Veneno de cobra pode agora ser feito num laboratório e isso pode salvar muitas vidas

(CNN) Se você tiver o azar de ter uma cobra venenosa afundando suas presas em você, sua melhor esperança é um antiveneno, que tem sido feito da mesma forma desde os tempos vitorianos.

Envolve ordenhar veneno de cobra à mão e injectá-lo em cavalos ou outros animais em pequenas doses para evocar uma resposta imunológica. O sangue do animal é retirado e purificado para obter anticorpos que actuam contra o veneno.

Produzir o antiveneno desta forma pode ficar confuso, para não mencionar perigoso. O processo é susceptível a erros, trabalhoso e o soro acabado pode resultar em graves efeitos secundários.

Ver mais

Os especialistas há muito que pedem melhores formas de tratar as mordeduras de cobras, que matam cerca de 200 pessoas por dia.

Agora — finalmente — os cientistas estão a aplicar a pesquisa de células estaminais e o mapeamento do genoma a este campo de pesquisa há muito tempo conhecido. Eles esperam que isso traga a produção de antiveneno para o século 21 e finalmente salve milhares, se não centenas de milhares, de vidas a cada ano.
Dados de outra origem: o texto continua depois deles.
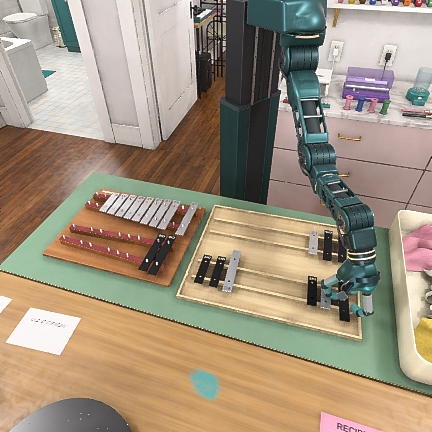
Pesquisadores na Holanda criaram glândulas produtoras de veneno a partir da Serpente do Cabo Coral e outras oito espécies de cobras no laboratório, usando células-tronco. As toxinas produzidas pelas réplicas em miniatura 3-D das glândulas de cobra são todas menos idênticas ao veneno da cobra, a equipe anunciou quinta-feira.

Em uma descoberta paralela, cientistas na Índia sequenciaram o genoma da cobra indiana, uma das “quatro grandes” cobras do país que são responsáveis pela maioria das 50.000 mortes de mordidas de cobra que a Índia vê por ano.
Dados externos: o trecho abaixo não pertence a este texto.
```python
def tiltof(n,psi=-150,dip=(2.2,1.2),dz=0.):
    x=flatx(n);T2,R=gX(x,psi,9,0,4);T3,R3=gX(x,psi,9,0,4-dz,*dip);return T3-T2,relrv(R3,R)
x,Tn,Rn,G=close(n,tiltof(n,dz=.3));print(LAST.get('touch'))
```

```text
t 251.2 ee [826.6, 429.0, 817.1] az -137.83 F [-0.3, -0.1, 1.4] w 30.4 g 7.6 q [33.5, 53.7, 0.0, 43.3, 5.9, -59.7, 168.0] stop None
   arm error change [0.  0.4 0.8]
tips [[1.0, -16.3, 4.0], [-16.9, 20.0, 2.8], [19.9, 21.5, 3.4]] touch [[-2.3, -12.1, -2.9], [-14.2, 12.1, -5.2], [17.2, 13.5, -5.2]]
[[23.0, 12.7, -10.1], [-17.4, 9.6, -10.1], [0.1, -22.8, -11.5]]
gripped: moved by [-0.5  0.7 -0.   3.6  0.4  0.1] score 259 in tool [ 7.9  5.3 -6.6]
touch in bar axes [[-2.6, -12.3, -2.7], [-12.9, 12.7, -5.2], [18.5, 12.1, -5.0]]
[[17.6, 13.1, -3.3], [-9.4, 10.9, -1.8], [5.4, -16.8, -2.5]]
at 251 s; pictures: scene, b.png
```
“Eles realmente mudaram o jogo”, disse Nick Cammack, chefe da equipe de mordidas de cobra da instituição de pesquisa médica britânica Wellcome. “Estes são desenvolvimentos massivos porque está a trazer a ciência de 2020 para um campo que tem sido negligenciado”

De cancro para veneno de cobra

Hans Clevers, o principal investigador do Instituto Hubrecht de Biologia do Desenvolvimento e Investigação de Células Estaminais em Utrecht, nunca esperou estar a usar o seu laboratório para fazer veneno de cobra.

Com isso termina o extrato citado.